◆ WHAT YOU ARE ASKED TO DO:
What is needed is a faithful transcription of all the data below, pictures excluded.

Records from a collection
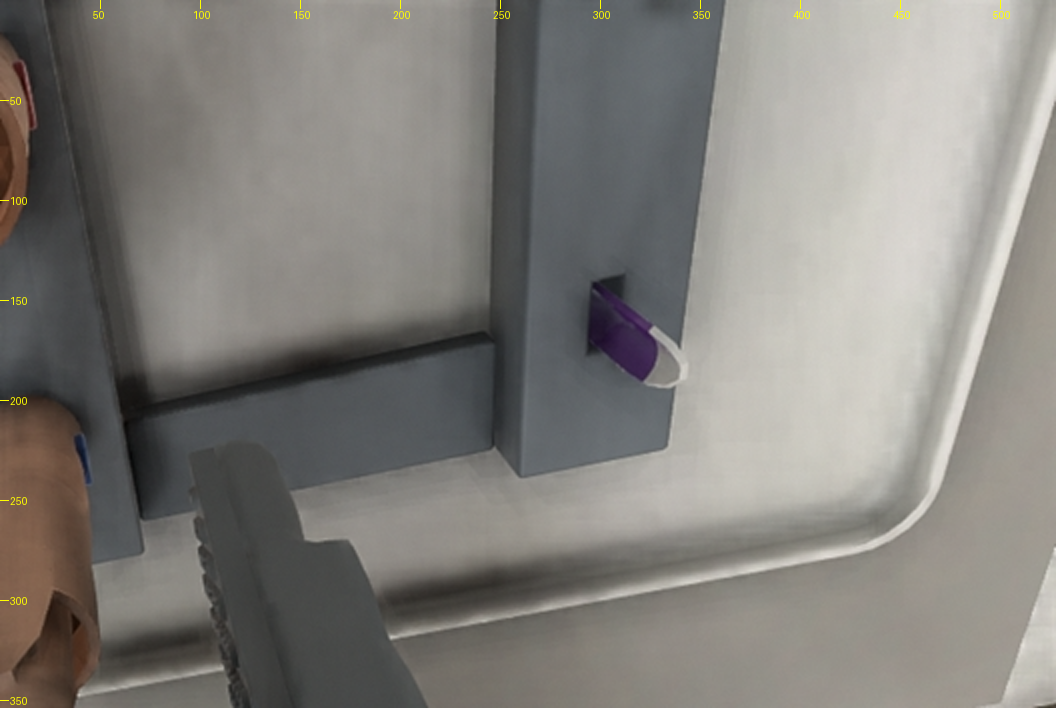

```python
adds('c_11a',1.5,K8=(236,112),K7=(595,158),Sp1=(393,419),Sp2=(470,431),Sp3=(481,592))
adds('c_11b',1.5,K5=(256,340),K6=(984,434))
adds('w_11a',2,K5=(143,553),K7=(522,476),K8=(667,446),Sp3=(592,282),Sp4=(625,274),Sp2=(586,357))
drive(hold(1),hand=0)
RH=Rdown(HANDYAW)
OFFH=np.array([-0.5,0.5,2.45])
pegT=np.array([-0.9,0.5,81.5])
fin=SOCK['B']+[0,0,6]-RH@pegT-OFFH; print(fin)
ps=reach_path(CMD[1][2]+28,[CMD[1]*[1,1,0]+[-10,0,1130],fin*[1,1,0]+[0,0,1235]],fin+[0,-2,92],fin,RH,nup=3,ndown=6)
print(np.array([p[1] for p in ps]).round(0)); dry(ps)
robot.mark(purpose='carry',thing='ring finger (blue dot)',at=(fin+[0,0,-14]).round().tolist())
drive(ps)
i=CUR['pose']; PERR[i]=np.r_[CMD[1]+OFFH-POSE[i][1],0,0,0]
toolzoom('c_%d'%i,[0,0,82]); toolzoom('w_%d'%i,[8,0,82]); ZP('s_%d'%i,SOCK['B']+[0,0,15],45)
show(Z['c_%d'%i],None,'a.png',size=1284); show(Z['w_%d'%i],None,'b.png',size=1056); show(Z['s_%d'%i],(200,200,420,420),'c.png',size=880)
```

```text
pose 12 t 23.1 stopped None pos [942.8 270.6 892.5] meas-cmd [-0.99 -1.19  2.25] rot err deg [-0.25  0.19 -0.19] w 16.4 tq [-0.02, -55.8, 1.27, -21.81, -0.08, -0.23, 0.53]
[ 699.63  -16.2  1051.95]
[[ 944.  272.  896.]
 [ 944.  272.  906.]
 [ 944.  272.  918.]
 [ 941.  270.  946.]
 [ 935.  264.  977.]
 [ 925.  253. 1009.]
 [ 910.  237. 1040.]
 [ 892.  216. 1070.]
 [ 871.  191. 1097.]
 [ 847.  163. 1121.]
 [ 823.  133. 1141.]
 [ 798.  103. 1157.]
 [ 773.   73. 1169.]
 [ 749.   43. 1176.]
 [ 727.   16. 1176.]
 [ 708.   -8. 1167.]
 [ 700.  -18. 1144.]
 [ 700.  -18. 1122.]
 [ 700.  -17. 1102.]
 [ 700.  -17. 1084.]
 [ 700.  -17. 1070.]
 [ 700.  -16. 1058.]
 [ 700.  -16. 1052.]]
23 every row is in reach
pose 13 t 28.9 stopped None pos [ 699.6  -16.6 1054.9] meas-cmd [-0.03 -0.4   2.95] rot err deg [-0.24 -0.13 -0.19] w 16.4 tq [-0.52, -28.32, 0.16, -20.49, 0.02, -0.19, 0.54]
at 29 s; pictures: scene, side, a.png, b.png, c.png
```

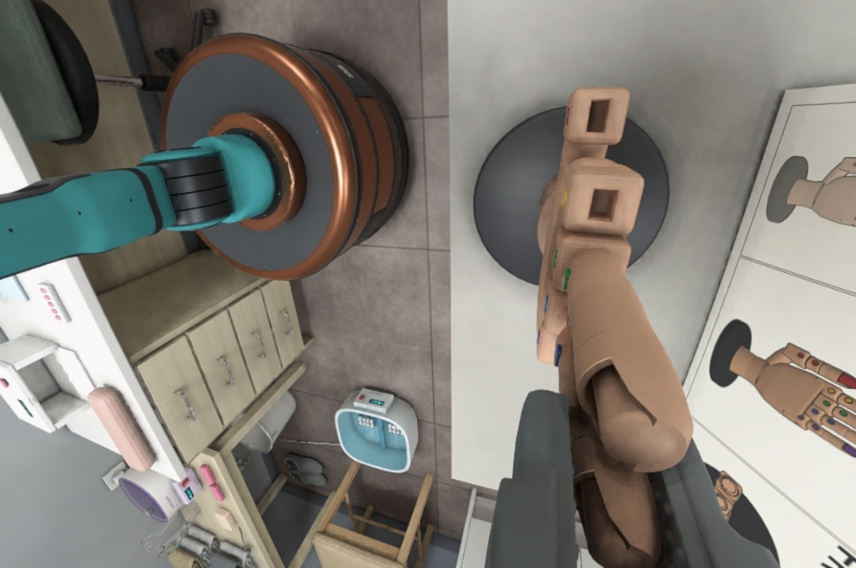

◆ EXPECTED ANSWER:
```python
adds('c_11a',1.5,K8=(236,112),K7=(595,158),Sp1=(393,419),Sp2=(470,431),Sp3=(481,592))
adds('c_11b',1.5,K5=(256,340),K6=(984,434))
adds('w_11a',2,K5=(143,553),K7=(522,476),K8=(667,446),Sp3=(592,282),Sp4=(625,274),Sp2=(586,357))
drive(hold(1),hand=0)
RH=Rdown(HANDYAW)
OFFH=np.array([-0.5,0.5,2.45])
pegT=np.array([-0.9,0.5,81.5])
fin=SOCK['B']+[0,0,6]-RH@pegT-OFFH; print(fin)
ps=reach_path(CMD[1][2]+28,[CMD[1]*[1,1,0]+[-10,0,1130],fin*[1,1,0]+[0,0,1235]],fin+[0,-2,92],fin,RH,nup=3,ndown=6)
print(np.array([p[1] for p in ps]).round(0)); dry(ps)
robot.mark(purpose='carry',thing='ring finger (blue dot)',at=(fin+[0,0,-14]).round().tolist())
drive(ps)
i=CUR['pose']; PERR[i]=np.r_[CMD[1]+OFFH-POSE[i][1],0,0,0]
toolzoom('c_%d'%i,[0,0,82]); toolzoom('w_%d'%i,[8,0,82]); ZP('s_%d'%i,SOCK['B']+[0,0,15],45)
show(Z['c_%d'%i],None,'a.png',size=1284); show(Z['w_%d'%i],None,'b.png',size=1056); show(Z['s_%d'%i],(200,200,420,420),'c.png',size=880)
```

```text
pose 12 t 23.1 stopped None pos [942.8 270.6 892.5] meas-cmd [-0.99 -1.19  2.25] rot err deg [-0.25  0.19 -0.19] w 16.4 tq [-0.02, -55.8, 1.27, -21.81, -0.08, -0.23, 0.53]
[ 699.63  -16.2  1051.95]
[[ 944.  272.  896.]
 [ 944.  272.  906.]
 [ 944.  272.  918.]
 [ 941.  270.  946.]
 [ 935.  264.  977.]
 [ 925.  253. 1009.]
 [ 910.  237. 1040.]
 [ 892.  216. 1070.]
 [ 871.  191. 1097.]
 [ 847.  163. 1121.]
 [ 823.  133. 1141.]
 [ 798.  103. 1157.]
 [ 773.   73. 1169.]
 [ 749.   43. 1176.]
 [ 727.   16. 1176.]
 [ 708.   -8. 1167.]
 [ 700.  -18. 1144.]
 [ 700.  -18. 1122.]
 [ 700.  -17. 1102.]
 [ 700.  -17. 1084.]
 [ 700.  -17. 1070.]
 [ 700.  -16. 1058.]
 [ 700.  -16. 1052.]]
23 every row is in reach
pose 13 t 28.9 stopped None pos [ 699.6  -16.6 1054.9] meas-cmd [-0.03 -0.4   2.95] rot err deg [-0.24 -0.13 -0.19] w 16.4 tq [-0.52, -28.32, 0.16, -20.49, 0.02, -0.19, 0.54]
at 29 s; pictures: scene, side, a.png, b.png, c.png
```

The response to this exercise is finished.